Contos das quatro estações


Para Mike Leigh, em muitos anos de carreira, parece haver uma questão subjacente a quase todos os filmes: o que é a felicidade? O que se altera, moderadamente, de filme para filme, é o modo de a perguntar. Assim, pondo de lado o ímpar Naked (1994), durante muito tempo Leigh colocou essa questão dentro do universo familiar, organizando filmes como Secrets and Lies (2002) e o menor All or Nothing (1999) em crescendo até atingirem finais catárticos, numa progressão onde a atenção à personagem era fundamental e onde o social, não estando em primeiro plano como na obra de Ken Loach, era sombra omnipresente. O anterior (e mediano) Happy Go Lucky parece ter colocado uma nova matiz nesta questão: como é que as pessoas felizes lidam com a infelicidade alheia? No filme anterior, era através da postura francamente irritante da personagem de Sally Hawkins, quase psicótica no exterior da sua alegria.

Neste novo e belíssimo Another Year, o feliz casal Tom e Gerri (sim, é isso mesmo) serve como que de pêndulo entre diversas figuras a braços com vectores da infelicidade como a solidão, a decadência corporal ou a morte de entes queridos. Filme solene e de progressão lenta, narrativamente estruturado de acordo com as estações do ano, vemos nele como este casal serve de amparo, conselheiro, catalisador ou esperança àqueles que os rodeiam, sobretudo à estouvada Mary (extraordinária Leslie Manville, mais um dos grandes desempenhos que Leigh saca dos seus actores). Longe de indiferentes ou meros espectadores, Tom (grande Jim Broadbent) e Gerri (belíssima Ruth Sheen) vêem passar à sua frente todos os males do mundo, o que contribui para uma vertente solidária, para uma total placidez e para uma certeza absoluta da sua felicidade. A sua tarefa acaba por ser a de gerir a infelicidade dos que os rodeiam, conquanto estes o mereçam, servindo quase de paliativo para a sua insatisfação.

O cinema de Mike Leigh está longe de ter, nos tempos que correm, uma qualquer inovação estética ou urgência de actualidade. Como, por exemplo, o de Woody Allen, tem a fluência do hábito e a facilidade da prática. Mas a diferença fundamental entre o britânico e o nova-iorquino é que enquanto o segundo se deixou prender na rotina, o primeiro, na harmonia dos seus objectos, nas diferentes pequenas mutações formais, na humanidade que destila nas suas personagens e nas narrativas que vai acrescentando ao seu tecido contínuo, consegue aqui mais um exemplo de vitalidade invejável.

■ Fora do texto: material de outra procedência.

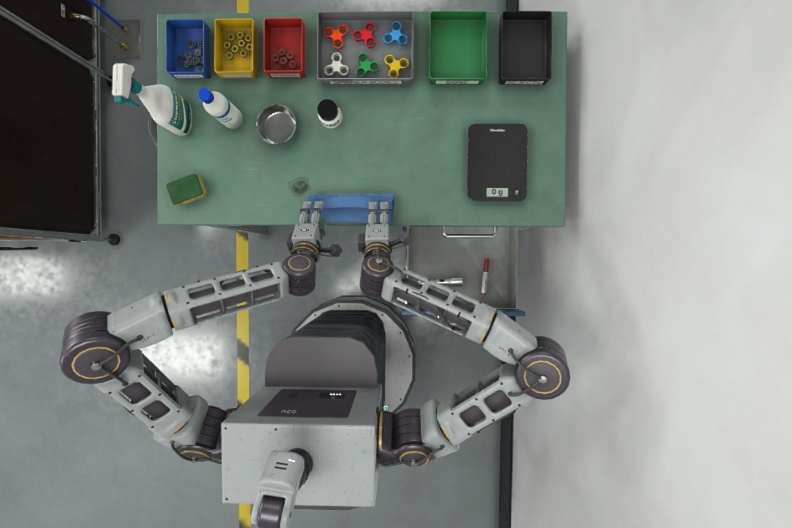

Aqui, por exemplo, é curioso que enquanto a Primavera e o Verão replicam as cores de Happy Go Lucky, mais alegres e solarengas, o Outono e o Inverno aproximam-se, cromaticamente, dos tons cinzentos e sombrios dos filmes da década. Quem sabe se, baseados nisto, poderemos ver no circulo perfeito de Another Year uma súmula da carreira do cineasta.